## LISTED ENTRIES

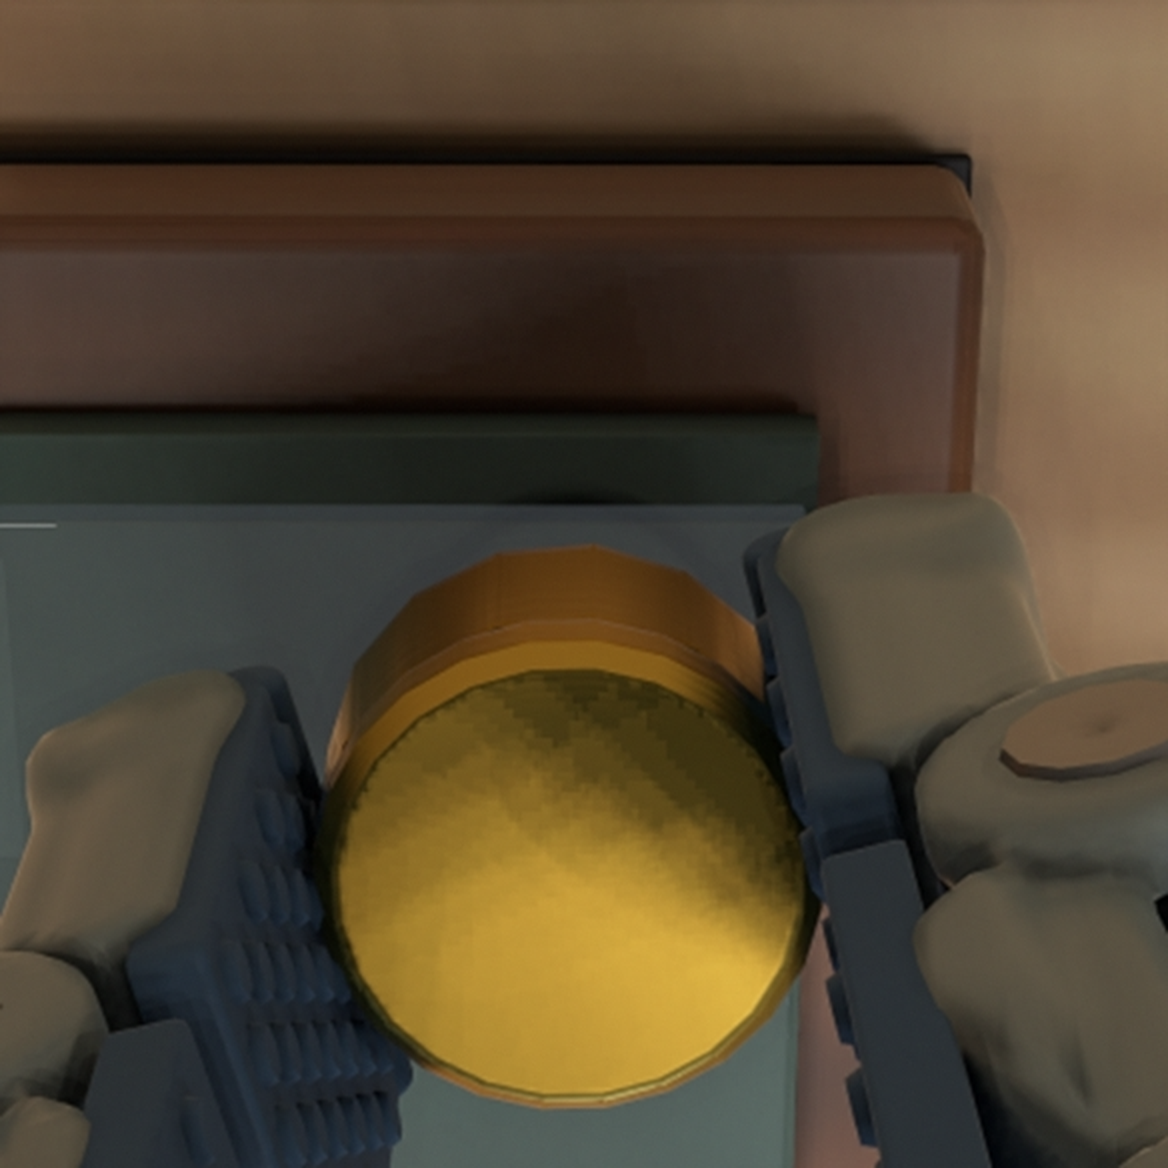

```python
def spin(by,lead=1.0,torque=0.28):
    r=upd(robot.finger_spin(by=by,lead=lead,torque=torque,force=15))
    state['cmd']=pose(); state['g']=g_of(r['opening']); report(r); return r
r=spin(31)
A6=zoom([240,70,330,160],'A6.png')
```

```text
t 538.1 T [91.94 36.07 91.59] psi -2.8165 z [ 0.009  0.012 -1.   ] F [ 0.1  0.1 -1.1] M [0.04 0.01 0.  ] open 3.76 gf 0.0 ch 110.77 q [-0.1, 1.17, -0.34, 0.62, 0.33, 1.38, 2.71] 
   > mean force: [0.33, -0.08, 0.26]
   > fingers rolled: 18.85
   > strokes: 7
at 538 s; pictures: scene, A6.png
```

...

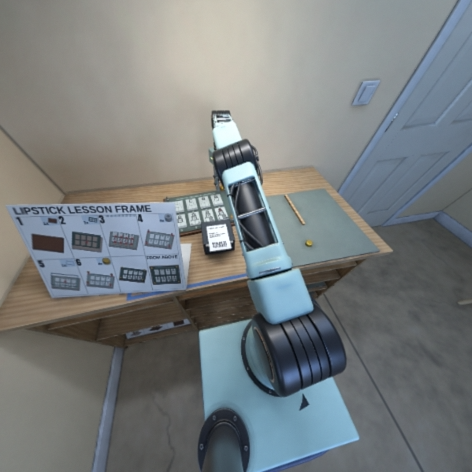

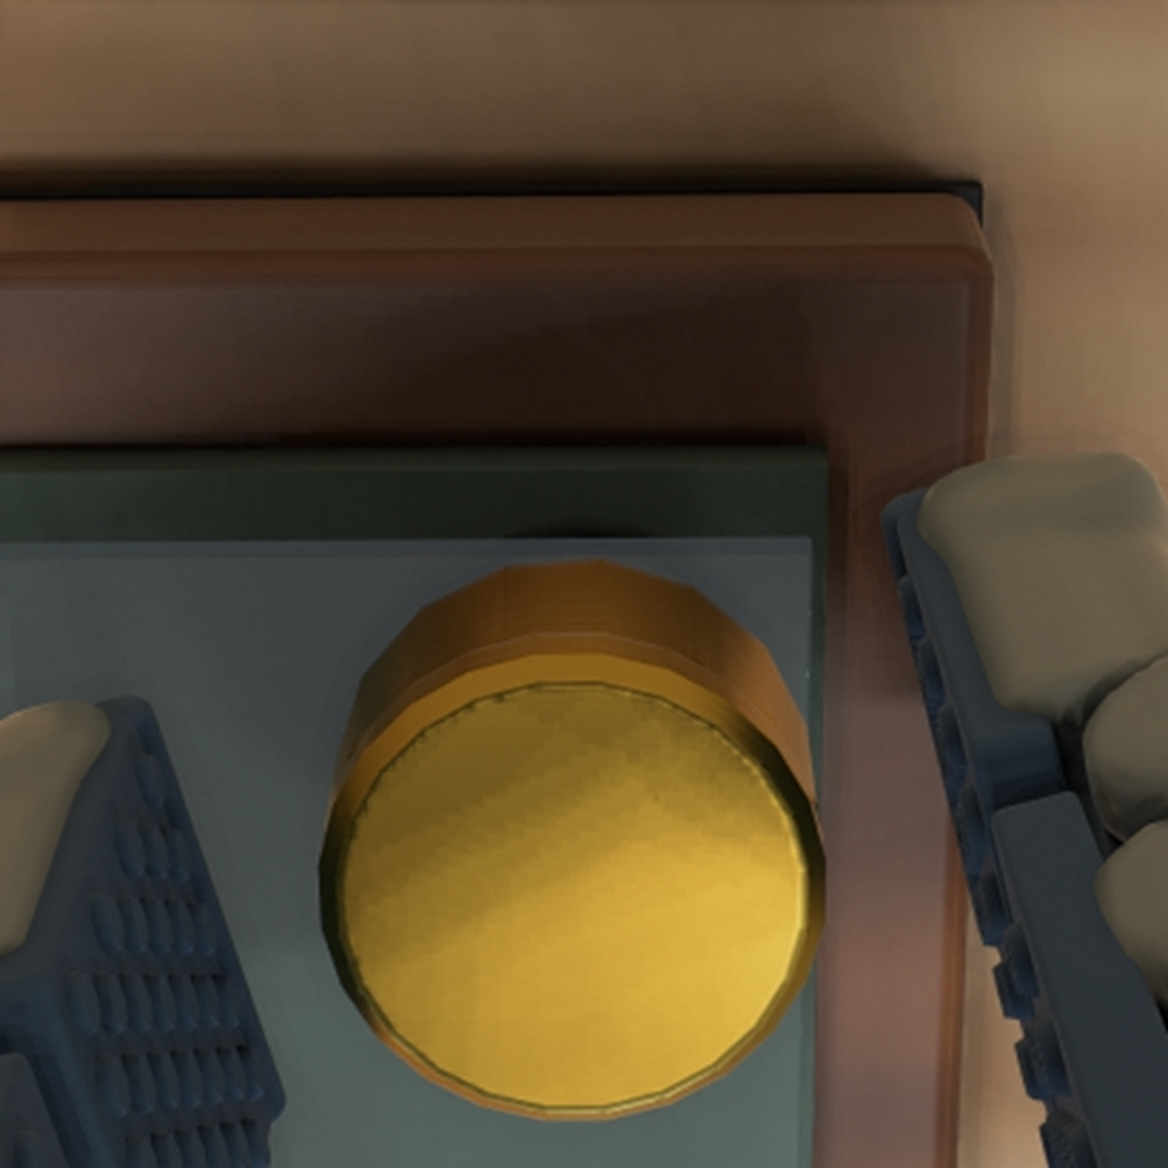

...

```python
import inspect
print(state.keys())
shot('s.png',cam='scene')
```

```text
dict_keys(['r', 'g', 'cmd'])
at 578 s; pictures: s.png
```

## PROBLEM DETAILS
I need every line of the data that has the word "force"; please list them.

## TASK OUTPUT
    r=upd(robot.finger_spin(by=by,lead=lead,torque=torque,force=15))
   > mean force: [0.33, -0.08, 0.26]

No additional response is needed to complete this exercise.